In all that Cádiz has been accumulating during its millennial history, there are some names that, for some reason, have ended up being better known than others.
Trocadero is one of them. In one way, because it’s written in the Arch of Triumph in Paris, along with other places from which the French army emerged victorious, either by scoring many goals or an unfair penalty.
So, as you may have guessed, this is about wars and war issues.
On the small island of Trocadero, there is today the remains of a fortification that Philip V ordered to construct in 1706 to defend Cádiz Bay from pirates and people with the desire for gold and silver that belonged to others.
Philip, let us remind you, was the first Bourbon to wear the Spanish crown and he ended so mad in the head that, they say, he even believed he was a frog. But besides all that, he was French, and when he came to Spain, he brought with him a pile of helpers from his land, among which, there were a few engineers.
He entrusted them with the construction of the Fort of San Luis, in which in the future there would be a lot of battles, military skirmishes and things like that. Between 1810 and 1812, the bastion gave plenty of headaches to the Napoleonic troops who had to resort to the bombing of Cadiz.
The funny thing is that, as you can see, it was the French who built this fort and it was they who bombed it a century later. And now that, when all the mess was over, it had to be rebuilt, it turns out that they would also have to ask for help from the French experts.
As a sign of the fixation of our Northern neighbours with this fortification, let us see what happened shortly after, in 1823: Fernando VII and his big nose were in Cádiz, kidnapped by the Spanish courts, and listening to rumours of guillotines and such. But Louis XVII had sent an army to give his cousin a hand.

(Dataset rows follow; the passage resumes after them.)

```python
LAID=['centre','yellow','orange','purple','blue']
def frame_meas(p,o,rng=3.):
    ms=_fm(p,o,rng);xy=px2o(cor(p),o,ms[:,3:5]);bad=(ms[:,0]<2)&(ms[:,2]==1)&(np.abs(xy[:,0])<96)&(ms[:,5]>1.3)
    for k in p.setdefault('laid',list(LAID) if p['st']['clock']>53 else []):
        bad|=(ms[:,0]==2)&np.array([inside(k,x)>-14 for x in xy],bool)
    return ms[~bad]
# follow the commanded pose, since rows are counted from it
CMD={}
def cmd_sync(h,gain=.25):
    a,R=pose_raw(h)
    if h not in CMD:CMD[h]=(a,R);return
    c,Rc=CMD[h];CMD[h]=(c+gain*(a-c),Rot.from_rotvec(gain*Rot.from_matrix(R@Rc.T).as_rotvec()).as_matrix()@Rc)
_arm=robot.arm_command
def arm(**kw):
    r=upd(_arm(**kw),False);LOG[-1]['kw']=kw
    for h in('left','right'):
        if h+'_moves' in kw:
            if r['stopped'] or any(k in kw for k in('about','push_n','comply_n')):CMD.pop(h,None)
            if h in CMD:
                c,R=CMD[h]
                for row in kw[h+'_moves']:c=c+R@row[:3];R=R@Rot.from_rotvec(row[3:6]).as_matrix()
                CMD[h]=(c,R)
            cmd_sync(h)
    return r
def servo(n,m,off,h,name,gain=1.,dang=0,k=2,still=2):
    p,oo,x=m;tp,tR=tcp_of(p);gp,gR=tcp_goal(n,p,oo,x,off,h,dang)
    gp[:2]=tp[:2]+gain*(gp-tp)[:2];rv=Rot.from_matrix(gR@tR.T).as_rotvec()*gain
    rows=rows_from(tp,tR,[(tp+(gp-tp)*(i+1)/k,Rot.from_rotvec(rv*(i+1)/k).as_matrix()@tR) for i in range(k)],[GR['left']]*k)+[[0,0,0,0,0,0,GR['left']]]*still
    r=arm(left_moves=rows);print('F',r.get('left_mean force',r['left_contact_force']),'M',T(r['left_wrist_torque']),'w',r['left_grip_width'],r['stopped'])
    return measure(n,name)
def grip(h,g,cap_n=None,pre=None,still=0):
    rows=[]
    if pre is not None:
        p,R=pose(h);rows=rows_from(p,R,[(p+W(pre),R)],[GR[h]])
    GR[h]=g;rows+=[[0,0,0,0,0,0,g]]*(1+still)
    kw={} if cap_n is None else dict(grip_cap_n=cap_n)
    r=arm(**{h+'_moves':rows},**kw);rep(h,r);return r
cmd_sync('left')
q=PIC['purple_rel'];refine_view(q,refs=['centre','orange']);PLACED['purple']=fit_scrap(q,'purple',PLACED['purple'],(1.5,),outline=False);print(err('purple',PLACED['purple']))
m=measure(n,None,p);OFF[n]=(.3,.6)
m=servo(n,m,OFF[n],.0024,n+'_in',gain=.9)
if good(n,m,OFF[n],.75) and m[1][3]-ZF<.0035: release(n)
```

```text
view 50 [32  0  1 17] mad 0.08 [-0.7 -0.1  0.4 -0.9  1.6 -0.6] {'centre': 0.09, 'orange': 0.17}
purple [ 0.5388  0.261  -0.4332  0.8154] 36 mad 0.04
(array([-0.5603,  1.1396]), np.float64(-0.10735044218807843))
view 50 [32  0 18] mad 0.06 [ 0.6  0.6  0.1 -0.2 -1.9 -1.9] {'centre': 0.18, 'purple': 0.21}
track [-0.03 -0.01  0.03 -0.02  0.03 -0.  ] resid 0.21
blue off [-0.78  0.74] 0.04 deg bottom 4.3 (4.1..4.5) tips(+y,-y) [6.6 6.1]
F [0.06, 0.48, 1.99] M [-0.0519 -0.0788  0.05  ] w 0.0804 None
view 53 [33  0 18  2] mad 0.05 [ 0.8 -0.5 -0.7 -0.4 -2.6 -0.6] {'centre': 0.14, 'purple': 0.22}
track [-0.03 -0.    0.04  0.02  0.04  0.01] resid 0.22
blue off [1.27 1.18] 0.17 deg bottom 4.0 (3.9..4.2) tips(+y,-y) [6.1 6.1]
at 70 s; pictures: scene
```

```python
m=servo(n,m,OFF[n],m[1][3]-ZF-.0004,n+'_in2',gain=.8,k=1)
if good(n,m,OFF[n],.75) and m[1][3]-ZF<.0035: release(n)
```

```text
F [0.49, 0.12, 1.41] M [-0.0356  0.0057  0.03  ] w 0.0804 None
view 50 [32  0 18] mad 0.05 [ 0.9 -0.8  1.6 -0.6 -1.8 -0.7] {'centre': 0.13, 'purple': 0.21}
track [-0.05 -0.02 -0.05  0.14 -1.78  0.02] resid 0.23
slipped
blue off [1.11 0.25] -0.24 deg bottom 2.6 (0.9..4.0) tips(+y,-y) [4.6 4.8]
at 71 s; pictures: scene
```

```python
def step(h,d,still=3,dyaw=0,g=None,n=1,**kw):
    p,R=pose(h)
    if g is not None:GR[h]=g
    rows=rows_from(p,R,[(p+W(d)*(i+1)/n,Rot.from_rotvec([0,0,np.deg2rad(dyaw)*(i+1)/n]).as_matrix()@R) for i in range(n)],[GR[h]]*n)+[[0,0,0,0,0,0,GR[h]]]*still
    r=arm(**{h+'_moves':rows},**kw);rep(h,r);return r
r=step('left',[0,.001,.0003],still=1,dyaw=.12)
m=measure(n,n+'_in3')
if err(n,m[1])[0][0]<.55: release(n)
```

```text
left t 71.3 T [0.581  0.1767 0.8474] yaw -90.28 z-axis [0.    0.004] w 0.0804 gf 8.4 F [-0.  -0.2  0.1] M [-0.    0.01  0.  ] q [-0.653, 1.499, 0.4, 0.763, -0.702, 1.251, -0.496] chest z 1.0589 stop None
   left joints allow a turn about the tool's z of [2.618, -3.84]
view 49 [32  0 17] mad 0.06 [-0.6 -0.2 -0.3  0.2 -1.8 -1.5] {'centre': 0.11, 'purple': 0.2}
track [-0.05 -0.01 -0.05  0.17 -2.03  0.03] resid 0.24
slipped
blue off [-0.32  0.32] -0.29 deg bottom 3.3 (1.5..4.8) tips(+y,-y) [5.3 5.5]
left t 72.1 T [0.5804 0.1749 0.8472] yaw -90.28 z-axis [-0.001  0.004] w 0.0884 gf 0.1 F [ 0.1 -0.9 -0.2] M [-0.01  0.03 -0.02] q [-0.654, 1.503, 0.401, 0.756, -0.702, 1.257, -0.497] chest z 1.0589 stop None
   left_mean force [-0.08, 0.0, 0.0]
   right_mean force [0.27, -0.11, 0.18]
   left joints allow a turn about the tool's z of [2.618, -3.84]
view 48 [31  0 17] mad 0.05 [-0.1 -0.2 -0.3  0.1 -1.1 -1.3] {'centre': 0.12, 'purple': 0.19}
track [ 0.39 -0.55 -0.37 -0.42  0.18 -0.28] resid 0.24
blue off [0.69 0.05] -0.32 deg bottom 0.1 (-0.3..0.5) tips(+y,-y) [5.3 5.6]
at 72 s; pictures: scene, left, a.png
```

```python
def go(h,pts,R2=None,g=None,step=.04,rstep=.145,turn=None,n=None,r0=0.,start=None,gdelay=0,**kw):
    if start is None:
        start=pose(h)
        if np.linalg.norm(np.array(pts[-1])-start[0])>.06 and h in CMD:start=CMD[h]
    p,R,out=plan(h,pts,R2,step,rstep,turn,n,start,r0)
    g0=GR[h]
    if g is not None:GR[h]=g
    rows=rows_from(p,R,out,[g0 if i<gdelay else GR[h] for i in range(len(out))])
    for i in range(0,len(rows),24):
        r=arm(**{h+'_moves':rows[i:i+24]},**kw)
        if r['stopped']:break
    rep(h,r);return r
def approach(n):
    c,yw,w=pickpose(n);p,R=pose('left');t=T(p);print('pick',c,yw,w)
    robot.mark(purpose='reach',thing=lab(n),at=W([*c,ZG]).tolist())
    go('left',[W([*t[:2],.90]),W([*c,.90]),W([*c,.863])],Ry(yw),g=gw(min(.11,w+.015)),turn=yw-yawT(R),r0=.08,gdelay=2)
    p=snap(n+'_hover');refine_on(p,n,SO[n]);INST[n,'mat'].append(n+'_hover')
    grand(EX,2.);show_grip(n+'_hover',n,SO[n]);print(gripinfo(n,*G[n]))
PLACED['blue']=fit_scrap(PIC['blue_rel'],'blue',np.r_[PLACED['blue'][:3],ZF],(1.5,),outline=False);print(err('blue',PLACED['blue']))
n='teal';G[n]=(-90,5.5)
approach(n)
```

So the city prepared for another siege like the one years before, but this time they were alone, without any support. The fort of San Luis fell, and its stones were red with blood in the last service that the French would write as a victory in their Parisian monument. It seems they were crazy for it.
Of all that, as you can see, there are ruins. And also some marshes that, in reality, were always part of the Cádiz defence and today form a protected landscape for which it is worthwhile to take a trip. Not everything is going to be stories of cannons and bayonets, right?